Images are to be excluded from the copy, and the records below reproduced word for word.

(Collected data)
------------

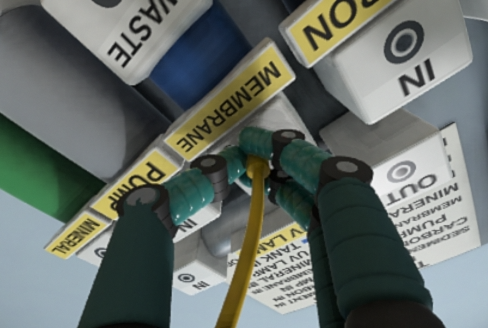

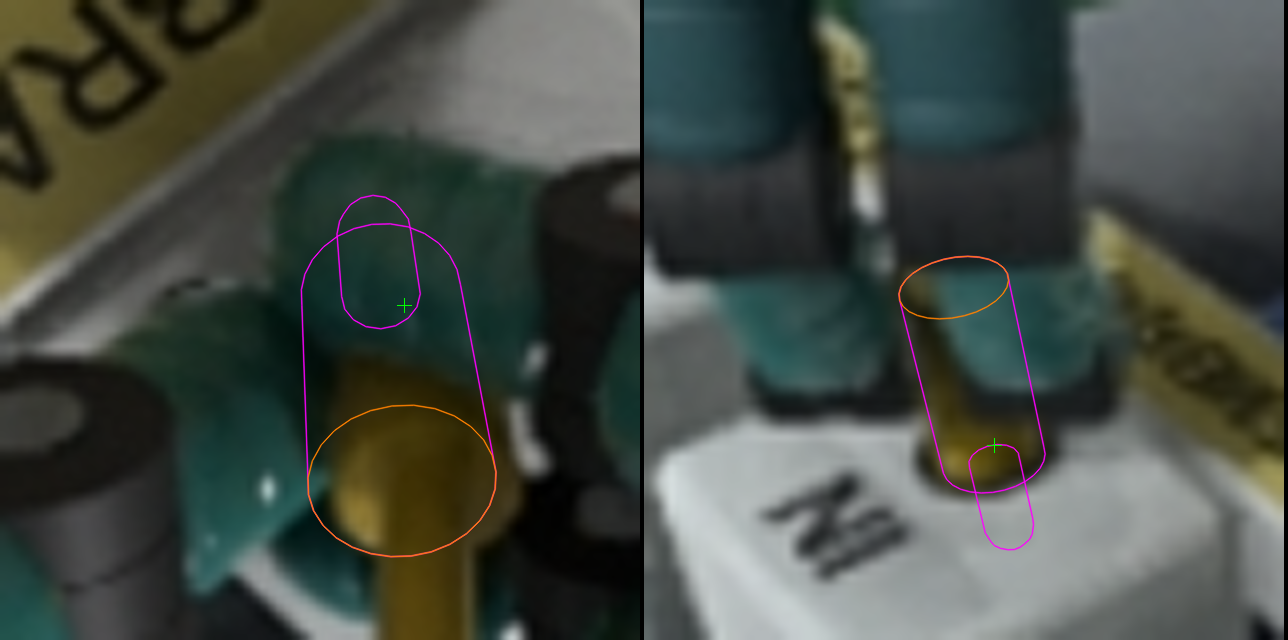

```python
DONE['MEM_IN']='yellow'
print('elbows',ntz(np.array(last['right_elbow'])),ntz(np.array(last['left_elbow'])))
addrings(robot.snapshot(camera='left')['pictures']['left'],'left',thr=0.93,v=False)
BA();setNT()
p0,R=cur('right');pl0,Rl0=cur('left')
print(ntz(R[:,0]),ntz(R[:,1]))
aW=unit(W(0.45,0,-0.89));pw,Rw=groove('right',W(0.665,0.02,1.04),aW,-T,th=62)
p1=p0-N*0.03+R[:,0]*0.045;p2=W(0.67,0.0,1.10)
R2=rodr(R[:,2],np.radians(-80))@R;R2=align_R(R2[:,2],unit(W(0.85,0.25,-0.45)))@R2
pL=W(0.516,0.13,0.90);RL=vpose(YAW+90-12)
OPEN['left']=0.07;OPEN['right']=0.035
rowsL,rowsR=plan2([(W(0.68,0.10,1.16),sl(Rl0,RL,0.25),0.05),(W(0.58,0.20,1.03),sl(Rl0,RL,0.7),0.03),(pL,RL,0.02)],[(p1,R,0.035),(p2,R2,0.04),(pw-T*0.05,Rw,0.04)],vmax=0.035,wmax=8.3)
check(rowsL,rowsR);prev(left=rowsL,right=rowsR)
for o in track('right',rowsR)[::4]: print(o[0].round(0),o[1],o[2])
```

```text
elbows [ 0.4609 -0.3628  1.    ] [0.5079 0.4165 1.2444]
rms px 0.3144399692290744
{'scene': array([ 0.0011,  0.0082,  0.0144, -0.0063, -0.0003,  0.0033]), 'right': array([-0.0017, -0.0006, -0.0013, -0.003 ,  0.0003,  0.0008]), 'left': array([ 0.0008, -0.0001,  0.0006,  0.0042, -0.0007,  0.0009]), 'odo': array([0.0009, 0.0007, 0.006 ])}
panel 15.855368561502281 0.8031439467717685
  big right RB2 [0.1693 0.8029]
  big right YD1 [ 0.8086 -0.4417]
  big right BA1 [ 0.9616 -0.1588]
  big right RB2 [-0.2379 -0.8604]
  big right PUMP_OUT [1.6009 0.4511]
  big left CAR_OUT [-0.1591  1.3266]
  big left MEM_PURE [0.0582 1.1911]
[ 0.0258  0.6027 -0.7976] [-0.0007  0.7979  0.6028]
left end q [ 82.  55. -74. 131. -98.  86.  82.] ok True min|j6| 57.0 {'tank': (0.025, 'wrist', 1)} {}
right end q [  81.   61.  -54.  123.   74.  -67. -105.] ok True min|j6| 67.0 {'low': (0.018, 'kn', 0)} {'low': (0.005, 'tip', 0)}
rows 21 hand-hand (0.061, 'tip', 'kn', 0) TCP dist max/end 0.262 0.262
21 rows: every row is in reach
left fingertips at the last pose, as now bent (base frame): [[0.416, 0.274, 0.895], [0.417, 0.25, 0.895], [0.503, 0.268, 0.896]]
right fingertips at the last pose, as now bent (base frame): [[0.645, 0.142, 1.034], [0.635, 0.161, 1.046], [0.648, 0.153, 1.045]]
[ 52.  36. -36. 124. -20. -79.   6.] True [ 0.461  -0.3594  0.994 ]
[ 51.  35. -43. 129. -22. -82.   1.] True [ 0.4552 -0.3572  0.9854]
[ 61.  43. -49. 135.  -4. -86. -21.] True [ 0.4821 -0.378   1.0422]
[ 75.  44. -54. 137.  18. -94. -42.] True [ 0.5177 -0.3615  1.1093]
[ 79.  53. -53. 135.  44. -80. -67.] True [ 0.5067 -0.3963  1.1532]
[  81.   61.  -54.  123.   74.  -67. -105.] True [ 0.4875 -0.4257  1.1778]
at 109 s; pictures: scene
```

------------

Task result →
```python
DONE['MEM_IN']='yellow'
print('elbows',ntz(np.array(last['right_elbow'])),ntz(np.array(last['left_elbow'])))
addrings(robot.snapshot(camera='left')['pictures']['left'],'left',thr=0.93,v=False)
BA();setNT()
p0,R=cur('right');pl0,Rl0=cur('left')
print(ntz(R[:,0]),ntz(R[:,1]))
aW=unit(W(0.45,0,-0.89));pw,Rw=groove('right',W(0.665,0.02,1.04),aW,-T,th=62)
p1=p0-N*0.03+R[:,0]*0.045;p2=W(0.67,0.0,1.10)
R2=rodr(R[:,2],np.radians(-80))@R;R2=align_R(R2[:,2],unit(W(0.85,0.25,-0.45)))@R2
pL=W(0.516,0.13,0.90);RL=vpose(YAW+90-12)
OPEN['left']=0.07;OPEN['right']=0.035
rowsL,rowsR=plan2([(W(0.68,0.10,1.16),sl(Rl0,RL,0.25),0.05),(W(0.58,0.20,1.03),sl(Rl0,RL,0.7),0.03),(pL,RL,0.02)],[(p1,R,0.035),(p2,R2,0.04),(pw-T*0.05,Rw,0.04)],vmax=0.035,wmax=8.3)
check(rowsL,rowsR);prev(left=rowsL,right=rowsR)
for o in track('right',rowsR)[::4]: print(o[0].round(0),o[1],o[2])
```

```text
elbows [ 0.4609 -0.3628  1.    ] [0.5079 0.4165 1.2444]
rms px 0.3144399692290744
{'scene': array([ 0.0011,  0.0082,  0.0144, -0.0063, -0.0003,  0.0033]), 'right': array([-0.0017, -0.0006, -0.0013, -0.003 ,  0.0003,  0.0008]), 'left': array([ 0.0008, -0.0001,  0.0006,  0.0042, -0.0007,  0.0009]), 'odo': array([0.0009, 0.0007, 0.006 ])}
panel 15.855368561502281 0.8031439467717685
  big right RB2 [0.1693 0.8029]
  big right YD1 [ 0.8086 -0.4417]
  big right BA1 [ 0.9616 -0.1588]
  big right RB2 [-0.2379 -0.8604]
  big right PUMP_OUT [1.6009 0.4511]
  big left CAR_OUT [-0.1591  1.3266]
  big left MEM_PURE [0.0582 1.1911]
[ 0.0258  0.6027 -0.7976] [-0.0007  0.7979  0.6028]
left end q [ 82.  55. -74. 131. -98.  86.  82.] ok True min|j6| 57.0 {'tank': (0.025, 'wrist', 1)} {}
right end q [  81.   61.  -54.  123.   74.  -67. -105.] ok True min|j6| 67.0 {'low': (0.018, 'kn', 0)} {'low': (0.005, 'tip', 0)}
rows 21 hand-hand (0.061, 'tip', 'kn', 0) TCP dist max/end 0.262 0.262
21 rows: every row is in reach
left fingertips at the last pose, as now bent (base frame): [[0.416, 0.274, 0.895], [0.417, 0.25, 0.895], [0.503, 0.268, 0.896]]
right fingertips at the last pose, as now bent (base frame): [[0.645, 0.142, 1.034], [0.635, 0.161, 1.046], [0.648, 0.153, 1.045]]
[ 52.  36. -36. 124. -20. -79.   6.] True [ 0.461  -0.3594  0.994 ]
[ 51.  35. -43. 129. -22. -82.   1.] True [ 0.4552 -0.3572  0.9854]
[ 61.  43. -49. 135.  -4. -86. -21.] True [ 0.4821 -0.378   1.0422]
[ 75.  44. -54. 137.  18. -94. -42.] True [ 0.5177 -0.3615  1.1093]
[ 79.  53. -53. 135.  44. -80. -67.] True [ 0.5067 -0.3963  1.1532]
[  81.   61.  -54.  123.   74.  -67. -105.] True [ 0.4875 -0.4257  1.1778]
at 109 s; pictures: scene
```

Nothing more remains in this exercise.